Many global markets have slipped into correction or near-correction territory.  As I write this, the TSX Composite Index has dropped 10.4% from its early September high.  While stock market volatility isn’t much fun for private investors, those that have planned for it need not fret.  A properly specified portfolio that has taken this inevitable risk into account can weather and capitalize on the “bumps” along the way.
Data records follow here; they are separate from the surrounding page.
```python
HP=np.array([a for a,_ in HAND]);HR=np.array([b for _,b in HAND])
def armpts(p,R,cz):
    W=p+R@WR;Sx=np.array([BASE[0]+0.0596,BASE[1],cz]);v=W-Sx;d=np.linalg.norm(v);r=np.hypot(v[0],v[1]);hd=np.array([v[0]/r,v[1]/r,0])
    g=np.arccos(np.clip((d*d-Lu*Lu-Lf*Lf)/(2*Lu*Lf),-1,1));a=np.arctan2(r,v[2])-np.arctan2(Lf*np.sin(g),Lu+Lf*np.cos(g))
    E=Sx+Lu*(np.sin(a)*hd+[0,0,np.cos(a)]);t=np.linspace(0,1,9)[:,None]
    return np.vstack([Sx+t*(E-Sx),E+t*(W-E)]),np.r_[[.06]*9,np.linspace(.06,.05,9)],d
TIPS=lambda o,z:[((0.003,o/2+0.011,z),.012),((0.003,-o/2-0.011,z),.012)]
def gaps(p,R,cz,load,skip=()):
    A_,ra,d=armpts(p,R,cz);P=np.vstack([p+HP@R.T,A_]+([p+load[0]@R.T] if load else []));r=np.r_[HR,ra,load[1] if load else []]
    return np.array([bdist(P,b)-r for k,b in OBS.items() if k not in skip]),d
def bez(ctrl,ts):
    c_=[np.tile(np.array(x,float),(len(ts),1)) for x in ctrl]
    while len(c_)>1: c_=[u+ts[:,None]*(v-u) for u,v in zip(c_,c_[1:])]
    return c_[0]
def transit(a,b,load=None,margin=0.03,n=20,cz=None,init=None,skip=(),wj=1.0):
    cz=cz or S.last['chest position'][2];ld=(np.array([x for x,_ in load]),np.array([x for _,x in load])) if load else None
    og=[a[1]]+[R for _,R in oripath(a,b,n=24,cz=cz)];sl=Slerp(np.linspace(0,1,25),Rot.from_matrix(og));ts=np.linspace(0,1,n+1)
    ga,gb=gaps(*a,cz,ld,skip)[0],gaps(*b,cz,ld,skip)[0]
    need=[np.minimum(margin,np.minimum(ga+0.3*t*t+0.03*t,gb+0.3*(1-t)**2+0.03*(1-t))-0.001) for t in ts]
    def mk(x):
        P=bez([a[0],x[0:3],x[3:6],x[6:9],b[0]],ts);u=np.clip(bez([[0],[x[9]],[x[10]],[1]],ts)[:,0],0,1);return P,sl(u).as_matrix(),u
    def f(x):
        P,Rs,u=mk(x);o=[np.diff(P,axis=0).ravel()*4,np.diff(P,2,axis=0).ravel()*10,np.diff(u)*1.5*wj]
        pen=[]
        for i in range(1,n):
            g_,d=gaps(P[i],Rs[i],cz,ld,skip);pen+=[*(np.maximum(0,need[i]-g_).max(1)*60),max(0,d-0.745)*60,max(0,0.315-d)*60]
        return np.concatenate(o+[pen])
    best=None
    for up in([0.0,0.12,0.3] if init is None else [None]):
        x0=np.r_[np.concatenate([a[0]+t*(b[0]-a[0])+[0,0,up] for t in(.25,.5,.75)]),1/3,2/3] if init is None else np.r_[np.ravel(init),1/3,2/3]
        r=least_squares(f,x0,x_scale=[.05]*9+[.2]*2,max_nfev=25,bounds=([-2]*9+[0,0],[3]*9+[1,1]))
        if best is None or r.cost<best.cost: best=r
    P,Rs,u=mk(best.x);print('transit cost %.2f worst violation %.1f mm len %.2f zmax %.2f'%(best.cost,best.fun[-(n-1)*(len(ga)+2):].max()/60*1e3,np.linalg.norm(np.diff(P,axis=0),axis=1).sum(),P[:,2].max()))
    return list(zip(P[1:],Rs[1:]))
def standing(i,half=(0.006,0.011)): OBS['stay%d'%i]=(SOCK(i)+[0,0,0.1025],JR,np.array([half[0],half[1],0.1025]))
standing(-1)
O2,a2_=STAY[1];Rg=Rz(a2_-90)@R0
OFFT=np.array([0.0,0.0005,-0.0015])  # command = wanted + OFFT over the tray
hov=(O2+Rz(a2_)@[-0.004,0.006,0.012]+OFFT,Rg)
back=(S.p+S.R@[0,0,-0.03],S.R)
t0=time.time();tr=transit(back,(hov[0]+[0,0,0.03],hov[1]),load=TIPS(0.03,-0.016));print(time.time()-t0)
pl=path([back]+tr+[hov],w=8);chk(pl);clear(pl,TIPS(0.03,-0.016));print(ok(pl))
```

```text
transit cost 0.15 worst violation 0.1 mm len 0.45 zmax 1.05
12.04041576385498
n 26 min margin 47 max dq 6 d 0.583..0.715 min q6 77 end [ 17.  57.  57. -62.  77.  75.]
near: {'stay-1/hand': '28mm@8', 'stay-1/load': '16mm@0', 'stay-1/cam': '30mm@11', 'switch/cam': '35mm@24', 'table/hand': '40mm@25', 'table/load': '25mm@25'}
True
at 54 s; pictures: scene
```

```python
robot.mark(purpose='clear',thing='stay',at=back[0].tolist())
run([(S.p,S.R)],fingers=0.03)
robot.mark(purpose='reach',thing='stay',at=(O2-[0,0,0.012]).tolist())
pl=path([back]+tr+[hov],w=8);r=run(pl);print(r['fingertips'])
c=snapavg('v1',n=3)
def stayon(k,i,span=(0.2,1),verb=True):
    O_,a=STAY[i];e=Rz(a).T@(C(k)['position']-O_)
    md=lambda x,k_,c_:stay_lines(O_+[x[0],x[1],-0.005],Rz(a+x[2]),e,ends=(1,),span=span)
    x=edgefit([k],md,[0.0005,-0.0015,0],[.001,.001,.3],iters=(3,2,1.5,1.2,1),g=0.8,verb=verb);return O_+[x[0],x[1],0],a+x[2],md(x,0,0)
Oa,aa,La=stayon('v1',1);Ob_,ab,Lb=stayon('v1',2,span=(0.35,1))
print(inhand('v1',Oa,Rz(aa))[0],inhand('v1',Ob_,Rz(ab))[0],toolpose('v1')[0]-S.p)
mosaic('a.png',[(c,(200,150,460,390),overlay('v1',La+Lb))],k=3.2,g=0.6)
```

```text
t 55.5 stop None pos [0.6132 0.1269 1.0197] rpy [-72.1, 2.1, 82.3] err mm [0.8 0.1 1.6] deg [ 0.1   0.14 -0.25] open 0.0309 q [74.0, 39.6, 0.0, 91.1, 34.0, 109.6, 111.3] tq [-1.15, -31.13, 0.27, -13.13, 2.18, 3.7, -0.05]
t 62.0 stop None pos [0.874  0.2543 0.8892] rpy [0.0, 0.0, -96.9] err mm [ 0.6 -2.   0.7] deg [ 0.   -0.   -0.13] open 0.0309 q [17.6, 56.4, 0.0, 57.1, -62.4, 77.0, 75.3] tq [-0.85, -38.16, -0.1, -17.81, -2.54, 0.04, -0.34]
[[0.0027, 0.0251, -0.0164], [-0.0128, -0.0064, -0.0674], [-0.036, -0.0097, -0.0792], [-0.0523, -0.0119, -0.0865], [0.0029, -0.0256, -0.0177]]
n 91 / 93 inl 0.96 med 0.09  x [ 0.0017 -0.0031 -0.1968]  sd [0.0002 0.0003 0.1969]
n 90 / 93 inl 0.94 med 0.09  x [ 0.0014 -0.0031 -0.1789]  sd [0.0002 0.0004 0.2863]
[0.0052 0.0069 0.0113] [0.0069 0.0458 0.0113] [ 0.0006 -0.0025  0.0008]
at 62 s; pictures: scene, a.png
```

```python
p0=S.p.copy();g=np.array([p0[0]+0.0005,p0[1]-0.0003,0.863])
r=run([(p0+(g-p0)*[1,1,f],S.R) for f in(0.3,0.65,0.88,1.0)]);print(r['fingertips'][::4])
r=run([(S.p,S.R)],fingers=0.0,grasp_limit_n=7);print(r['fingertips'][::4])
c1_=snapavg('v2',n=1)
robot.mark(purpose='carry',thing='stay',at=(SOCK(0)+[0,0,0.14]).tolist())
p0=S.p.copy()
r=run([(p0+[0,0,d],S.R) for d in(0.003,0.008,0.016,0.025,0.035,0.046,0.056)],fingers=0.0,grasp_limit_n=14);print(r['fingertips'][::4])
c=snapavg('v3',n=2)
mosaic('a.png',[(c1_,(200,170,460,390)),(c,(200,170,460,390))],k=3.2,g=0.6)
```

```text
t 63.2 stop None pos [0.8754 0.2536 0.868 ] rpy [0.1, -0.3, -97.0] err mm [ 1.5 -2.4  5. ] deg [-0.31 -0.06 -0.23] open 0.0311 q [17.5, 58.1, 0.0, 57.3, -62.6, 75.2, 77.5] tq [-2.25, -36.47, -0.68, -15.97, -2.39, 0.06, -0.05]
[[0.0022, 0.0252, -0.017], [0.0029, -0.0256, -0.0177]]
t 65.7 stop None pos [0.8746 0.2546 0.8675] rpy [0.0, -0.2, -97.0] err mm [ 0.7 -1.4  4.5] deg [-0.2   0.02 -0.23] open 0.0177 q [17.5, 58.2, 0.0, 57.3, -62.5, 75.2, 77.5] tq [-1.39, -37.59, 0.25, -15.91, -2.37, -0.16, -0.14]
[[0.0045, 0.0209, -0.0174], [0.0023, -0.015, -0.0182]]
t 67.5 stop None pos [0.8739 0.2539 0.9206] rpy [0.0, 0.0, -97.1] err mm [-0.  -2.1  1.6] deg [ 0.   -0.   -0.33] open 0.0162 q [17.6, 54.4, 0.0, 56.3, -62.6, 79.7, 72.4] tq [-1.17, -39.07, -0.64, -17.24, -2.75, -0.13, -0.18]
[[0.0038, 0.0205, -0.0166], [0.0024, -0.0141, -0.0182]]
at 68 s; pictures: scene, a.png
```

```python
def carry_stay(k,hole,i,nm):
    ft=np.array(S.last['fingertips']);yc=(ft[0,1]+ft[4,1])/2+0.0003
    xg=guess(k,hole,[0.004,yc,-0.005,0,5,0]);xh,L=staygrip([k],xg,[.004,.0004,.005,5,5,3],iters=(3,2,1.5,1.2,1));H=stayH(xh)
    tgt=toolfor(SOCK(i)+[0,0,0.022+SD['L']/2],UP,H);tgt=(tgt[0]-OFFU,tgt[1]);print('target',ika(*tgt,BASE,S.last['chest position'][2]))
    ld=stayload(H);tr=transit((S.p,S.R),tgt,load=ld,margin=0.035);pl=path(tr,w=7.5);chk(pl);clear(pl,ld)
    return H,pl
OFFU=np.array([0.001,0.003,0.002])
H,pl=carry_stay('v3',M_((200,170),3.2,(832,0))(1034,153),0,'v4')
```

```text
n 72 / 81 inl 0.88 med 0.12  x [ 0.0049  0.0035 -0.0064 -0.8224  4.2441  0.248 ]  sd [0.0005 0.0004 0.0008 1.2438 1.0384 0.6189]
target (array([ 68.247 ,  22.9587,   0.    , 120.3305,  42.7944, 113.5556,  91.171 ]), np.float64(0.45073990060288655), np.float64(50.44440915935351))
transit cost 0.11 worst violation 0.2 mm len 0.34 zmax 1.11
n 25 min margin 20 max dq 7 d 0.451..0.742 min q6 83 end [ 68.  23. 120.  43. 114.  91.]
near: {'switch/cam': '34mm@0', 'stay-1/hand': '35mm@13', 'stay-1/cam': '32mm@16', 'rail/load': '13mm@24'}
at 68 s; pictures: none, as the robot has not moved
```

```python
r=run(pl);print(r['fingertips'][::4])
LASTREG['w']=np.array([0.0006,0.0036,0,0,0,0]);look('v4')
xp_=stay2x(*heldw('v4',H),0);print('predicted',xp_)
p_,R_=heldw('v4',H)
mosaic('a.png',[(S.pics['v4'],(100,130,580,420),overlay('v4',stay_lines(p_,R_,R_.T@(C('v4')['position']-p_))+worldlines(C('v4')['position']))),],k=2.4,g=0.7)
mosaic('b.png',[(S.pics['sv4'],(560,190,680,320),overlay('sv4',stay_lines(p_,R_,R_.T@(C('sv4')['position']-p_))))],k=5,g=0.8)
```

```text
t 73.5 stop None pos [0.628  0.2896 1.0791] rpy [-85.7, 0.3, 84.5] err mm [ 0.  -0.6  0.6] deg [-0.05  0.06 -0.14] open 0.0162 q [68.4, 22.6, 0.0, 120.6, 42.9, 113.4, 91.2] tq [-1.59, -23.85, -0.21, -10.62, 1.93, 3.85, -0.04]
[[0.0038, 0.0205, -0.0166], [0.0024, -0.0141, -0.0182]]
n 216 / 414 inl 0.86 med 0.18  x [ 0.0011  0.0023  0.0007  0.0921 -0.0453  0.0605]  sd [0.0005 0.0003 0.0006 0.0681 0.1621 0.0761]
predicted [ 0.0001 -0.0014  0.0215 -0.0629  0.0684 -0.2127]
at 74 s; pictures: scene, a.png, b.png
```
One way to insulate your portfolio from market declines is to make sure you have properly segregated your short- and medium-term cash needs from your long-term investments.

Private investors define risk in a much different way than investment analysts and portfolio managers.  To most industry types, risk is frequently expressed as the degree to which a stock moves up or down in relation to the average stock, or as the expected movement in a bond’s price for a given increase or decrease in interest rates.  This, however, is often of little relevance to most private investors who define risk as losing money or running out of money in retirement.  As it turns out, private investors think more like pension plans, who share many of the same concerns.

Private investors save today with the goal of meeting their objectives in the future.  Similarly, pension plans have savings today (assets in the form of employee plan contributions) and future obligations (expenses that must be paid out to retirees).  Risk, to a pension plan, is not having the required assets in the future to meet those promised obligations.  Essentially, both are concerned with not having enough down the road in an uncertain world.

Professionally-managed pension funds have a few good ideas about how to ensure they can meet their future obligations – the most important of which is a discipline called Asset Liability Matching, or ALM.  The concept is quite simple: if you have a known liability in the future (a pension payment to a retired plan member), you should buy an investment today that matures just before the obligation is due, at a value equivalent to the payment amount.  For example, if the plan has an obligation to pay $100 to a plan member in 10 years, the manager might buy a zero-coupon bond today for $74 that matures in 10 years at $100.  With an ALM strategy, the pension plan does not have to worry about running out of money since it has effectively matched a current asset with a future liability.

Private investors will have a difficult time matching assets and liabilities at the same level of detail as a well-managed pension plan, but the concept is still important to follow.  They can simplify their investment approach by lumping their future objectives into three buckets –  short term, medium term, long term – and then matching their savings to each of these buckets.  Short-term cash flow needs should be invested in near-cash securities or a money market fund.  Medium-term savings should be invested in a bond fund or individual bonds with maturity dates that are matched to the date those savings will be needed.  Long-term assets should be invested in equity or equity-like securities with the objective of achieving a higher return without subjecting the investor to a high degree of risk associated with running out of money.

An ALM strategy can help take the emotion out of investment decision-making, providing the peace of mind that investors have a plan in place to help them meet their goals and objectives – whether these goals are 10 months or 10 years into the future.